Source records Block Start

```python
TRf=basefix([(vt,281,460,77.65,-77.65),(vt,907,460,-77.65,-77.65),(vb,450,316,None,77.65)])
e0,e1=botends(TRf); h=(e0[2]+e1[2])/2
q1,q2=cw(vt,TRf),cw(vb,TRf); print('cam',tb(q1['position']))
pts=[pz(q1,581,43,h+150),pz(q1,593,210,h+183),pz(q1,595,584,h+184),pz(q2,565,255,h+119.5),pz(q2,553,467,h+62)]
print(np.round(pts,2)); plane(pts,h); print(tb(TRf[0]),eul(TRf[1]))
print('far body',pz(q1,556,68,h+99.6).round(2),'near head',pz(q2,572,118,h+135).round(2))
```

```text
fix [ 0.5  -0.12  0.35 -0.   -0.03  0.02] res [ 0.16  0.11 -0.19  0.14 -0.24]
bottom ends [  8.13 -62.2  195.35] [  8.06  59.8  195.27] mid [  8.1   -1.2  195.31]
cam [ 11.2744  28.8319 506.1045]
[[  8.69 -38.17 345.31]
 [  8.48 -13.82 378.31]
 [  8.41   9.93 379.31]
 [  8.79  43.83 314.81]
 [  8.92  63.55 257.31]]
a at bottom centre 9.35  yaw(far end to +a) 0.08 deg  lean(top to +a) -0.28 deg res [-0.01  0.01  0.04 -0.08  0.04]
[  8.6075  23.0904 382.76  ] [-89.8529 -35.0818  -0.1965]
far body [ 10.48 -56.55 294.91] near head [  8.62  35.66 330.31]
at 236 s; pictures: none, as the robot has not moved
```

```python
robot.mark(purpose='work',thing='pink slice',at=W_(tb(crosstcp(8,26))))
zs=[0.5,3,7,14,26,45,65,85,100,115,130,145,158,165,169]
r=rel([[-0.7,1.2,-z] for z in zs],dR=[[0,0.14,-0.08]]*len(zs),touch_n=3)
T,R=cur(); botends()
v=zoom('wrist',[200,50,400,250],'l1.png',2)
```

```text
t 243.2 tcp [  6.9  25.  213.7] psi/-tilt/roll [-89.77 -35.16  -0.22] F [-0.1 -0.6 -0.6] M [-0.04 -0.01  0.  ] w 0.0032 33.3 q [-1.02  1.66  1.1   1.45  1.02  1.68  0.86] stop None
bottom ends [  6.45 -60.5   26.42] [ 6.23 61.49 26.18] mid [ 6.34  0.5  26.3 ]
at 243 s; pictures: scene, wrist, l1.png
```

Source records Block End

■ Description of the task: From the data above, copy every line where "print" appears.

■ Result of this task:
q1,q2=cw(vt,TRf),cw(vb,TRf); print('cam',tb(q1['position']))
print(np.round(pts,2)); plane(pts,h); print(tb(TRf[0]),eul(TRf[1]))
print('far body',pz(q1,556,68,h+99.6).round(2),'near head',pz(q2,572,118,h+135).round(2))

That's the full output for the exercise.